Effects of Intramuscular vs Intra-articular Glucocorticoid Injection on Pain Among Adults With Knee Osteoarthritis (Part 5)

In our last week’s article, we continued discussing the topics on “Patients” and on “Interventions Done” re the Effects of Intramuscular vs Intra-articular Glucocorticoid Injection on Pain Among Adults With Knee Osteoarthritis.

Let us now go to the topic on OUTCOMES. The study says that the researchers measured outcomes at baseline (the day of completing baseline assessments), and 2, 4, 8, 12, and 24 weeks after administration of the injection via digital or paper questionnaires. 

Two of the researchers did the baseline Kellgren and Lawrence grade scoring blinded to the allocated treatment (interrater reliability: prevalence-adjusted κ value: 0.84; 95% CI, 0.75-0.93). 

A consensus meeting was held for making final decisions for discrepant grades. The primary outcome was the severity of knee pain at 4 weeks measured with the Knee Injury and Osteoarthritis Outcome Score (KOOS) pain subscale (0-100; 0 indicates extreme pain).

The study further said that the Secondary outcomes included the KOOS pain score at 2, 8, 12, and 24 weeks; KOOS symptom, function, sport and recreation, and quality-of-life scores (0-100; 0 indicates extreme symptoms); Western Ontario and McMaster Universities Osteoarthritis Index pain, function, stiffness, and total scores (0-100; 0 indicates no pain); numeric rating scale of knee pain during the past week (0-10; 0indicates no pain); Intermittent and Constant Osteoarthritis Pain (0-100; 0 indicates no pain); and EuroQol with 5 dimensions and 5 response levels (−0.446 to 1.000; −0.446 indicates worst health related quality of life). 

In addition, the researchers measured perceived recovery and the percentage of responders defined by the OMERACT-OARSI criteria. 

Patients’ perceived recovery was measured with a 7-point Likert scale, and results were dichotomized into recovered (complete recovery, much improved, and slightly improved) or not recovered (no change, slightly worse, much worse, and worse than ever). 

Talking of the Sample Size, the study was powered to test whether IM injection was non-inferior to IA injection regarding the KOOS pain score at 4 weeks’ follow-up.

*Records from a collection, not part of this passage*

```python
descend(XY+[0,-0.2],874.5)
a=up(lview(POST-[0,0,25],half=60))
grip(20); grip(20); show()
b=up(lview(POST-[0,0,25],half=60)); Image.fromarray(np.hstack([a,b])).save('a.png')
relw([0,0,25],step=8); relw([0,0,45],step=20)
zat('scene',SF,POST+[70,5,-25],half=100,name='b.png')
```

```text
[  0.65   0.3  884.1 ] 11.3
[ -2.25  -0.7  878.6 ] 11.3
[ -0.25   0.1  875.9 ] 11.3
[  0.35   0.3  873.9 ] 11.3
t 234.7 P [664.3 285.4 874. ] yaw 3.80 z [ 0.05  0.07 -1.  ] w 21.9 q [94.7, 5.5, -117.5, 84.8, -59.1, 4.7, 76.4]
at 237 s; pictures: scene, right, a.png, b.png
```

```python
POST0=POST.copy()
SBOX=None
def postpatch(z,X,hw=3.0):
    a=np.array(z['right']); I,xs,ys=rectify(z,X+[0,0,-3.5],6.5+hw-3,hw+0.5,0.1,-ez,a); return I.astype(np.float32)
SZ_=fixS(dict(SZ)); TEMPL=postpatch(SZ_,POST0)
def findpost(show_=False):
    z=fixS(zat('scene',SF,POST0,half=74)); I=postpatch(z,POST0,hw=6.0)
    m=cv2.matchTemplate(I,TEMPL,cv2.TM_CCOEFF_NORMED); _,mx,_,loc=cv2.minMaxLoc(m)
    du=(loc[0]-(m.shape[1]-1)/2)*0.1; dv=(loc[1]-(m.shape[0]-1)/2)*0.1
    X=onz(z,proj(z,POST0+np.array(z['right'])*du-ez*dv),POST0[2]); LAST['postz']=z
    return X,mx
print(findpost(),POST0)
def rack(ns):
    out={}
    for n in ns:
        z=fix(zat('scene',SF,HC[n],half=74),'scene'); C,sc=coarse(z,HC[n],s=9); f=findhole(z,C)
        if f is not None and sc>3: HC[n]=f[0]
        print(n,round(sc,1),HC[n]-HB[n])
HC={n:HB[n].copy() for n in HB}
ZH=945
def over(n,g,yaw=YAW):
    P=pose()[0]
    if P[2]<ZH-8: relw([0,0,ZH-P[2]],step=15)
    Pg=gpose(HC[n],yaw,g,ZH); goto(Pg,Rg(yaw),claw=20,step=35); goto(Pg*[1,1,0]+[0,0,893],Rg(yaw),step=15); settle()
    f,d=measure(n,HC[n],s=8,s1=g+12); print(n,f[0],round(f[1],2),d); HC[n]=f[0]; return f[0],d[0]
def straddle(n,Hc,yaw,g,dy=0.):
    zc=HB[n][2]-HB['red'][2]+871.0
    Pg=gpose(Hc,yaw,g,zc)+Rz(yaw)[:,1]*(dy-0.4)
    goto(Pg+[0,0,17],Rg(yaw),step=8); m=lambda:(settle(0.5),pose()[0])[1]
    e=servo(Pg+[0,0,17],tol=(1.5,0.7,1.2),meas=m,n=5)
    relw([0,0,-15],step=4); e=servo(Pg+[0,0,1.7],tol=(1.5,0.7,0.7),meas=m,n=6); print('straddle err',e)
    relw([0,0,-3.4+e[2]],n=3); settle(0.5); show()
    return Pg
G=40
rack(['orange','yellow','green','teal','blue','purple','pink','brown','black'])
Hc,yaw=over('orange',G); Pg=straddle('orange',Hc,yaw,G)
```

For this, the researchers used data from the trial of Henriksen et.al.for estimating an SD of 16 for the KOOS pain score. 

It was said in the study that a sample size of 130 patients (65 per group) was needed to achieve 80% power at a significance level of α = .05 to detect noninferiority, assuming the true between group mean (SD) was 7 (16). Based on the reseachers’ prior experience in glucocorticoid injection trials, they expected a low rate of loss to follow-up of 5%.16,24.  Therefore, they aimed to recruit 137 patients, the study said.